いま振り返ると、世間知らずで恥ずかしい限りだった。石原由理さんは、10年前まで経営者の妻だった。
やりたくないことは人に任せて、お金で解決してきた。
東京・恵比寿のタワーマンションに住み、苦手な掃除は家事代行を頼んだ。
雨が降れば、タクシーに乗った。
エルメスのバッグは何個も持っていたし、30万~40万円するシャネルの時計もほしかったらすぐに買った。

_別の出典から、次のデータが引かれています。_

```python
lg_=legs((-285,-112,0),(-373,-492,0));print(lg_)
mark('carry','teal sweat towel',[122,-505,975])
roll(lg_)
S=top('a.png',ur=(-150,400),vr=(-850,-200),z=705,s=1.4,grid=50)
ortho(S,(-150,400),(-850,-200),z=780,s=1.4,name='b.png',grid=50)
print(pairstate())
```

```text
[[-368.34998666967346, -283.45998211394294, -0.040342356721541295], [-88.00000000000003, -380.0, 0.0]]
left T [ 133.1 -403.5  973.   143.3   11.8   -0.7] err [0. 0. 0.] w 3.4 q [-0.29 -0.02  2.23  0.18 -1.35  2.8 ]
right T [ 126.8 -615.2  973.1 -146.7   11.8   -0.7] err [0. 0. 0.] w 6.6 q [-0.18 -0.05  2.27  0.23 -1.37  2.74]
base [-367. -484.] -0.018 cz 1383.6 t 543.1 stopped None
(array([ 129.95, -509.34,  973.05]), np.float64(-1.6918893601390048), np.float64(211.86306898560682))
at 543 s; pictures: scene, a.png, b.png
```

夫は名古屋で会社を経営していた。自身は、海外の劇の脚本を翻訳する戯曲翻訳家。海外に行って取材し、資料を大量に買い集め、手がけた脚本は文学座などで上演された。収入はあったが、足りない分は夫のお金を使った。
そんな生活が一変したのは2013年。
仕事を続けながら東京大学大学院に進学し、半年経ったころだった。
天国から地獄
自宅でトイレに入ったら、何とも言えない体のしびれが襲ってきた。そのまま意識が遠のいた。
3日後、気が付いたら、病院のベッドの上にいた。脳梗塞(のうこうそく)で倒れたのだと知った。
3カ月入院して退院。後遺症で手足のまひと失語症が残った。
右手は全く力が入らず、化粧も、字を書くこともできない。
「言葉のプロ」だったのに、以前自分で書いた脚本さえ意味がよく理解できない。
「apple」「japan」といった簡単な英語が読めない。
言いたい言葉も、うまく出てこなかった。